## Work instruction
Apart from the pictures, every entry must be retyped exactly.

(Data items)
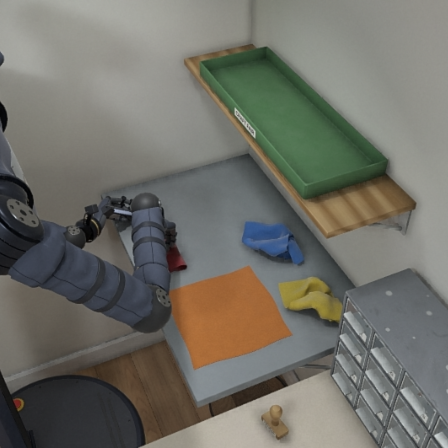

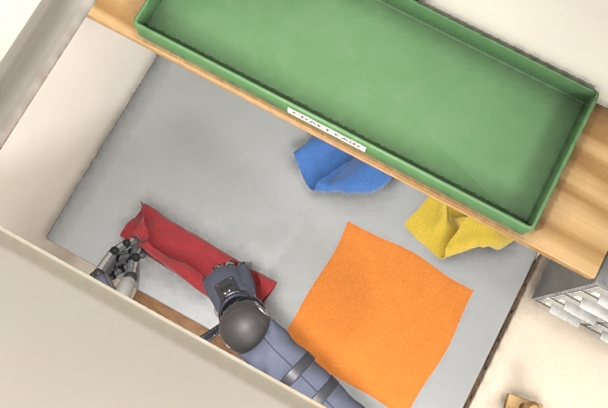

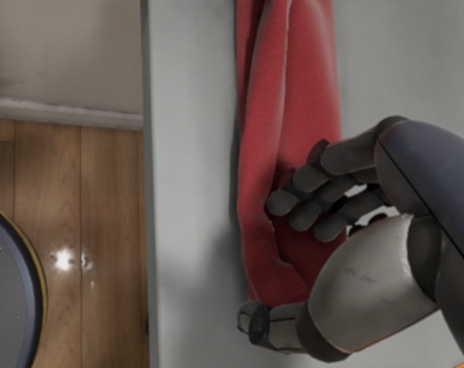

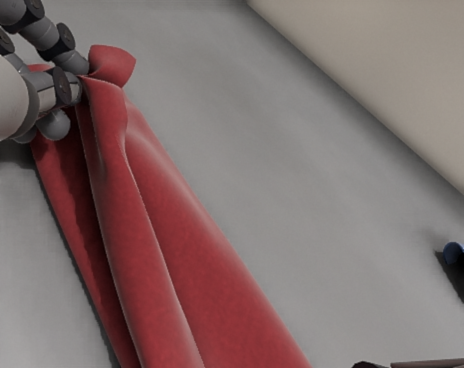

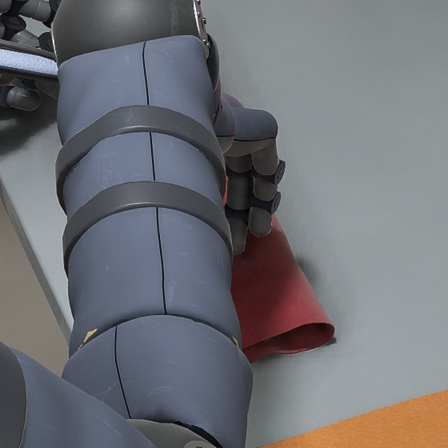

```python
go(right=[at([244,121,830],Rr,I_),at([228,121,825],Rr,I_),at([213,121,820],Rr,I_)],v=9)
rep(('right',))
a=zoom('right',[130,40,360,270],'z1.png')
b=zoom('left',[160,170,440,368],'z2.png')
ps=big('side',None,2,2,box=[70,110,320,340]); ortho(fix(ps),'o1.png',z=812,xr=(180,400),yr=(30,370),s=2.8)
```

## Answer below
```python
go(right=[at([244,121,830],Rr,I_),at([228,121,825],Rr,I_),at([213,121,820],Rr,I_)],v=9)
rep(('right',))
a=zoom('right',[130,40,360,270],'z1.png')
b=zoom('left',[160,170,440,368],'z2.png')
ps=big('side',None,2,2,box=[70,110,320,340]); ortho(fix(ps),'o1.png',z=812,xr=(180,400),yr=(30,370),s=2.8)
```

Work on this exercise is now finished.